(Image Credit - Nano Banana)
It is hard to be an Indian citizen today without feeling overwhelmed.
If you open any portal to the outside world, you are faced with the toughest of news, delivered in the most nonchalant of ways. It could be Delhi’s air quality (cough…temperature…cough) update or it could be yet another avoidable death of an Indian citizen due to reasons galore. It could be the Sisyphean task of uniting the two ends of the Gokhale Bridge in Mumbai or it could be the everlasting hope of seeing a completed Ejipura flyover in Bangalore. It could be the latest aviation disaster or it could be the latest religious one. But one thing is for sure, if you are an Indian, problems come at you, thick and fast, much like those PM 2.5 particles we are now expected to casually live with.
None of these problems are new. What is new is the feeling of accumulation. Too many issues, too little resolution, and not enough mental bandwidth to hold it all at once. When a country begins to feel exhausting, the instinctive response is to look for someone to blame. The government. The opposition (well, whatever is left of it). The bureaucracy. The system. Or, more vaguely, “the people”.
That instinct is deeply human. But it has consequences.
Psychologists have long observed that when individuals are exposed to persistent problems they feel powerless to change, they tend to drift toward one of two responses. Some disengage. They withdraw, tune out, and stop expecting improvement. Others grow increasingly hostile, directing their anger toward targets that feel emotionally available, even if they are not structurally responsible. Apathy and hostility are not opposites. They are siblings, born of the same exhaustion.
At a societal level, this matters because prolonged overwhelm does not usually produce patience for complexity. It produces a hunger for clarity. When problems feel endless and solutions feel distant, nuanced explanations lose appeal. Simple stories do better. Stories with villains do best.
This is the moment when politics changes character.

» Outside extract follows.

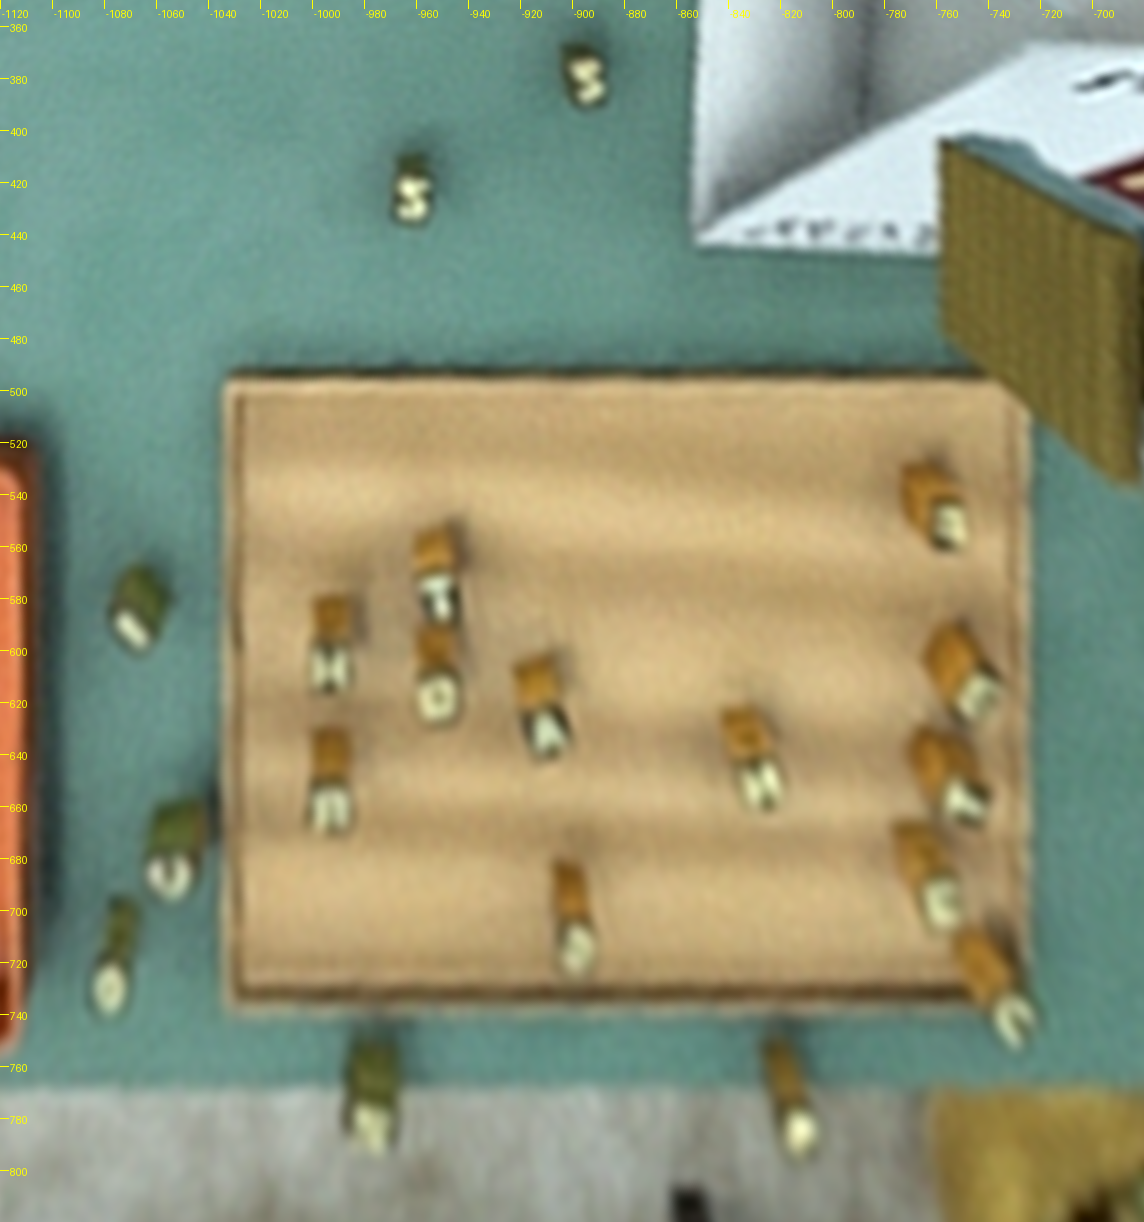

It is tempting to believe that politicians create divisions in society. History suggests something more unsettling. Divisions usually exist long before politicians arrive. What leaders do is discover which fault lines already carry emotional charge, and then organize political energy around them. Identity becomes easier to mobilize than outcomes. Belonging becomes easier to promise than reform.
The Late Roman Republic offers a remarkably familiar example. By the first century BCE, Rome was drowning in inequality, unemployment, and institutional gridlock. Small farmers had been displaced by large estates. Wealth was concentrating rapidly. Civic participation was declining, and meaningful reform moved slowly, if at all.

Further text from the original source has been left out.